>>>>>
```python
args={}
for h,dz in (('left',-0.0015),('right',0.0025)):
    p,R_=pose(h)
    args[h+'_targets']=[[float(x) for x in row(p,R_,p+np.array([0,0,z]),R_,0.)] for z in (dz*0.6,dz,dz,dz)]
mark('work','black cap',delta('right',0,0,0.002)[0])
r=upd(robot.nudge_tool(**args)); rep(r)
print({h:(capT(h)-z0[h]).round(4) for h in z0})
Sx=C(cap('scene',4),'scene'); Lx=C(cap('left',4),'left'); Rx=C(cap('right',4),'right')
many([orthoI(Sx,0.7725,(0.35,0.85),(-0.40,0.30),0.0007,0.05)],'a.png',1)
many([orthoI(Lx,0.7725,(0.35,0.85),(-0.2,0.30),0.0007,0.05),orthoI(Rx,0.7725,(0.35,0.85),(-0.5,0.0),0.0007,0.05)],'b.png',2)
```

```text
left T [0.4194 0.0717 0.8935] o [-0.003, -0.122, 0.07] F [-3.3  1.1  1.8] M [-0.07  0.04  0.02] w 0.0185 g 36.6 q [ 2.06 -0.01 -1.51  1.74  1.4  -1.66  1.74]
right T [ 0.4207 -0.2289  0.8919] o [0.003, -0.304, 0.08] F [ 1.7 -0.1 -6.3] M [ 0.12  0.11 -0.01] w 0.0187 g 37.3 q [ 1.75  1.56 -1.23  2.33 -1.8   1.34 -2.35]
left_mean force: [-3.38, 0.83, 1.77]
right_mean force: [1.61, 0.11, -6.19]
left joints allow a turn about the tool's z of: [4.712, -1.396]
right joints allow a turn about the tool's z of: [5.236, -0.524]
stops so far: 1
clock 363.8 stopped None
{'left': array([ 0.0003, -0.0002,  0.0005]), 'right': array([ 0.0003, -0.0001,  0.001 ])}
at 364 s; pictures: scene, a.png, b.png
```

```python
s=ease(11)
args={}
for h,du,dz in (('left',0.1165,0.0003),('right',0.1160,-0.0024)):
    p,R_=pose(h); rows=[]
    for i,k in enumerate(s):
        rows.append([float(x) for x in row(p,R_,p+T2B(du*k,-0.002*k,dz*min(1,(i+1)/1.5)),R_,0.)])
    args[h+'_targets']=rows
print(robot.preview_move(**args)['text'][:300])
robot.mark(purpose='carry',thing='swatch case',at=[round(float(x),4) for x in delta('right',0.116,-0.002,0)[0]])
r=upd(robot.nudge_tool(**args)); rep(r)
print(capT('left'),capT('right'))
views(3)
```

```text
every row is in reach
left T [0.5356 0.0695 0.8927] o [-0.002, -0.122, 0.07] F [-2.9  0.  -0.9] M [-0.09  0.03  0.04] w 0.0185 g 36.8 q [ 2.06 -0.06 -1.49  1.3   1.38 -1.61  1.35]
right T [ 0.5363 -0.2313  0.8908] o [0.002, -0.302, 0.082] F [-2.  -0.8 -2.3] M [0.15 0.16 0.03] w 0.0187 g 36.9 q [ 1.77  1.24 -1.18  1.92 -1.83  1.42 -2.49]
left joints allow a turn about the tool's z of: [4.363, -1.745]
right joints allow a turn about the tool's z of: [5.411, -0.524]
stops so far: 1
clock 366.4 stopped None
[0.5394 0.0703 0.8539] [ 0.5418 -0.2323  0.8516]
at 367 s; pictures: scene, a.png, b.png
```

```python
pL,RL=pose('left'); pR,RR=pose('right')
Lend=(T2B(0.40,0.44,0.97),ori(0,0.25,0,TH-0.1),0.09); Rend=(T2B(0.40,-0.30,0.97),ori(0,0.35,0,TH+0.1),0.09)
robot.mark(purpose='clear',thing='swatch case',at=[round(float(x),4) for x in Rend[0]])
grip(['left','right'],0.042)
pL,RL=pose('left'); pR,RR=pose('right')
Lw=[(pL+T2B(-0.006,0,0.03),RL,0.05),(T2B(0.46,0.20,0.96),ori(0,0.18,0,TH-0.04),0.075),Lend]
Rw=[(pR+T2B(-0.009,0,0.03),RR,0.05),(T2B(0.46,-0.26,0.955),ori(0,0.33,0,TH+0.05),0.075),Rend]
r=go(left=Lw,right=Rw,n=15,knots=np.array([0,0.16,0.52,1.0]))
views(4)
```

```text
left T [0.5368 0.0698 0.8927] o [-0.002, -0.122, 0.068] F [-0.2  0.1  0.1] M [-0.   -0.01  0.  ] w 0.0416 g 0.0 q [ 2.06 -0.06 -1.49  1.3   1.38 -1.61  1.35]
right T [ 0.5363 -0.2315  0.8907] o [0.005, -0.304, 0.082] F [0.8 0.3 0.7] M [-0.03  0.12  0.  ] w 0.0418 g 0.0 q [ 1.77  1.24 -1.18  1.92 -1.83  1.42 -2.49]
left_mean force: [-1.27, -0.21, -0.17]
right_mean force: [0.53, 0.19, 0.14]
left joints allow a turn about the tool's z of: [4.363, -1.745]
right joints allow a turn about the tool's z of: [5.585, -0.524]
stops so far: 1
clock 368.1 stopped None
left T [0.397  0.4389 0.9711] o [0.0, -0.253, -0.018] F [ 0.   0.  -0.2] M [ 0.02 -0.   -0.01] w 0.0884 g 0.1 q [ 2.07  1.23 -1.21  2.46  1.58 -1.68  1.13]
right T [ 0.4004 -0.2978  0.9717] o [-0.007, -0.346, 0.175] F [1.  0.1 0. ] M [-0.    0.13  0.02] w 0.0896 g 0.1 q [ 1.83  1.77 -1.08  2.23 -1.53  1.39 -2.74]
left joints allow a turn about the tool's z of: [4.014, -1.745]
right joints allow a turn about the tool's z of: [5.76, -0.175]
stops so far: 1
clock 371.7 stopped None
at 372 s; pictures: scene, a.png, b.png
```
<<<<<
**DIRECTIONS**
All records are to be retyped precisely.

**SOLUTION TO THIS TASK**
```python
args={}
for h,dz in (('left',-0.0015),('right',0.0025)):
    p,R_=pose(h)
    args[h+'_targets']=[[float(x) for x in row(p,R_,p+np.array([0,0,z]),R_,0.)] for z in (dz*0.6,dz,dz,dz)]
mark('work','black cap',delta('right',0,0,0.002)[0])
r=upd(robot.nudge_tool(**args)); rep(r)
print({h:(capT(h)-z0[h]).round(4) for h in z0})
Sx=C(cap('scene',4),'scene'); Lx=C(cap('left',4),'left'); Rx=C(cap('right',4),'right')
many([orthoI(Sx,0.7725,(0.35,0.85),(-0.40,0.30),0.0007,0.05)],'a.png',1)
many([orthoI(Lx,0.7725,(0.35,0.85),(-0.2,0.30),0.0007,0.05),orthoI(Rx,0.7725,(0.35,0.85),(-0.5,0.0),0.0007,0.05)],'b.png',2)
```

```text
left T [0.4194 0.0717 0.8935] o [-0.003, -0.122, 0.07] F [-3.3  1.1  1.8] M [-0.07  0.04  0.02] w 0.0185 g 36.6 q [ 2.06 -0.01 -1.51  1.74  1.4  -1.66  1.74]
right T [ 0.4207 -0.2289  0.8919] o [0.003, -0.304, 0.08] F [ 1.7 -0.1 -6.3] M [ 0.12  0.11 -0.01] w 0.0187 g 37.3 q [ 1.75  1.56 -1.23  2.33 -1.8   1.34 -2.35]
left_mean force: [-3.38, 0.83, 1.77]
right_mean force: [1.61, 0.11, -6.19]
left joints allow a turn about the tool's z of: [4.712, -1.396]
right joints allow a turn about the tool's z of: [5.236, -0.524]
stops so far: 1
clock 363.8 stopped None
{'left': array([ 0.0003, -0.0002,  0.0005]), 'right': array([ 0.0003, -0.0001,  0.001 ])}
at 364 s; pictures: scene, a.png, b.png
```

```python
s=ease(11)
args={}
for h,du,dz in (('left',0.1165,0.0003),('right',0.1160,-0.0024)):
    p,R_=pose(h); rows=[]
    for i,k in enumerate(s):
        rows.append([float(x) for x in row(p,R_,p+T2B(du*k,-0.002*k,dz*min(1,(i+1)/1.5)),R_,0.)])
    args[h+'_targets']=rows
print(robot.preview_move(**args)['text'][:300])
robot.mark(purpose='carry',thing='swatch case',at=[round(float(x),4) for x in delta('right',0.116,-0.002,0)[0]])
r=upd(robot.nudge_tool(**args)); rep(r)
print(capT('left'),capT('right'))
views(3)
```

```text
every row is in reach
left T [0.5356 0.0695 0.8927] o [-0.002, -0.122, 0.07] F [-2.9  0.  -0.9] M [-0.09  0.03  0.04] w 0.0185 g 36.8 q [ 2.06 -0.06 -1.49  1.3   1.38 -1.61  1.35]
right T [ 0.5363 -0.2313  0.8908] o [0.002, -0.302, 0.082] F [-2.  -0.8 -2.3] M [0.15 0.16 0.03] w 0.0187 g 36.9 q [ 1.77  1.24 -1.18  1.92 -1.83  1.42 -2.49]
left joints allow a turn about the tool's z of: [4.363, -1.745]
right joints allow a turn about the tool's z of: [5.411, -0.524]
stops so far: 1
clock 366.4 stopped None
[0.5394 0.0703 0.8539] [ 0.5418 -0.2323  0.8516]
at 367 s; pictures: scene, a.png, b.png
```

```python
pL,RL=pose('left'); pR,RR=pose('right')
Lend=(T2B(0.40,0.44,0.97),ori(0,0.25,0,TH-0.1),0.09); Rend=(T2B(0.40,-0.30,0.97),ori(0,0.35,0,TH+0.1),0.09)
robot.mark(purpose='clear',thing='swatch case',at=[round(float(x),4) for x in Rend[0]])
grip(['left','right'],0.042)
pL,RL=pose('left'); pR,RR=pose('right')
Lw=[(pL+T2B(-0.006,0,0.03),RL,0.05),(T2B(0.46,0.20,0.96),ori(0,0.18,0,TH-0.04),0.075),Lend]
Rw=[(pR+T2B(-0.009,0,0.03),RR,0.05),(T2B(0.46,-0.26,0.955),ori(0,0.33,0,TH+0.05),0.075),Rend]
r=go(left=Lw,right=Rw,n=15,knots=np.array([0,0.16,0.52,1.0]))
views(4)
```

```text
left T [0.5368 0.0698 0.8927] o [-0.002, -0.122, 0.068] F [-0.2  0.1  0.1] M [-0.   -0.01  0.  ] w 0.0416 g 0.0 q [ 2.06 -0.06 -1.49  1.3   1.38 -1.61  1.35]
right T [ 0.5363 -0.2315  0.8907] o [0.005, -0.304, 0.082] F [0.8 0.3 0.7] M [-0.03  0.12  0.  ] w 0.0418 g 0.0 q [ 1.77  1.24 -1.18  1.92 -1.83  1.42 -2.49]
left_mean force: [-1.27, -0.21, -0.17]
right_mean force: [0.53, 0.19, 0.14]
left joints allow a turn about the tool's z of: [4.363, -1.745]
right joints allow a turn about the tool's z of: [5.585, -0.524]
stops so far: 1
clock 368.1 stopped None
left T [0.397  0.4389 0.9711] o [0.0, -0.253, -0.018] F [ 0.   0.  -0.2] M [ 0.02 -0.   -0.01] w 0.0884 g 0.1 q [ 2.07  1.23 -1.21  2.46  1.58 -1.68  1.13]
right T [ 0.4004 -0.2978  0.9717] o [-0.007, -0.346, 0.175] F [1.  0.1 0. ] M [-0.    0.13  0.02] w 0.0896 g 0.1 q [ 1.83  1.77 -1.08  2.23 -1.53  1.39 -2.74]
left joints allow a turn about the tool's z of: [4.014, -1.745]
right joints allow a turn about the tool's z of: [5.76, -0.175]
stops so far: 1
clock 371.7 stopped None
at 372 s; pictures: scene, a.png, b.png
```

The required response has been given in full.